Expansion of the fiscal space for the health sector will not only require proper taxation systems, but also curbing of corruption in all its forms and prioritization of the health sector. This might mean redistribution of finances from sectors like defence, which is over financed in many countries, to the health sector. After all, the inequities that arise from poor provision of health services to the poor can trigger security threats too and can therefore be seen as “defence” issues as well (for the “iron men” among you). It might also mean cutting down on the exorbitant expenditures that Ugandan tax payers have to incur due to an unnecessarily large parliament. Anyhow, the government cannot continue to underestimate grievances in the health workforce as it is increasingly recognized that the impact of a productive health work force goes far beyond health outcomes – HRH is not only a cost, but it also contributes to economic growth and wellbeing. As you might know, the UN High-Level Commission on Health Employment and Economic Growth will present its report on 20 September, in New York, along these lines.
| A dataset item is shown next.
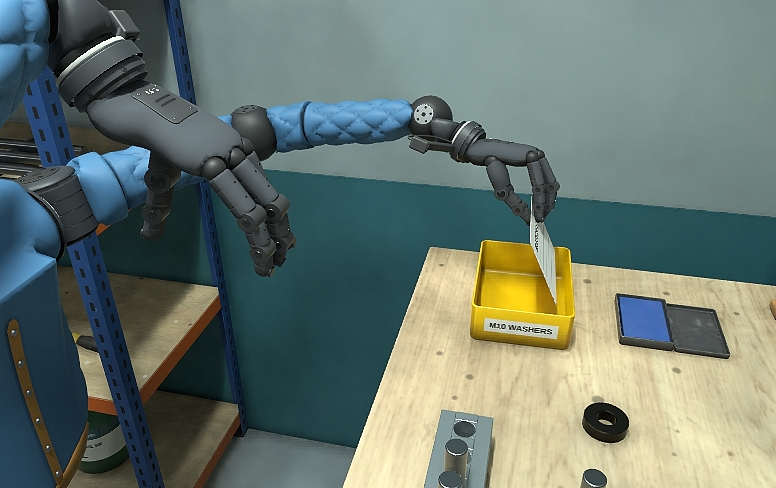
The inability of the Ugandan government to plan appropriately for interns despite the vital role they play in the health system, together with downright silly plans like the exportation of (the already scarce) specialists overseas remains a paradox and points to a national priority setting exercise gone badly wrong. Nonetheless, it is my sincere hope that the supplementary budget of 3.4bn UGX will be found in this fiscal year and interns will be budgeted for in the years to come because no intern deserves to work in poor conditions without remuneration. Regarding implementation of the two-year bond, it is my sincere hope that this will be implemented only if there is an absolute respect for people’s right to free movement.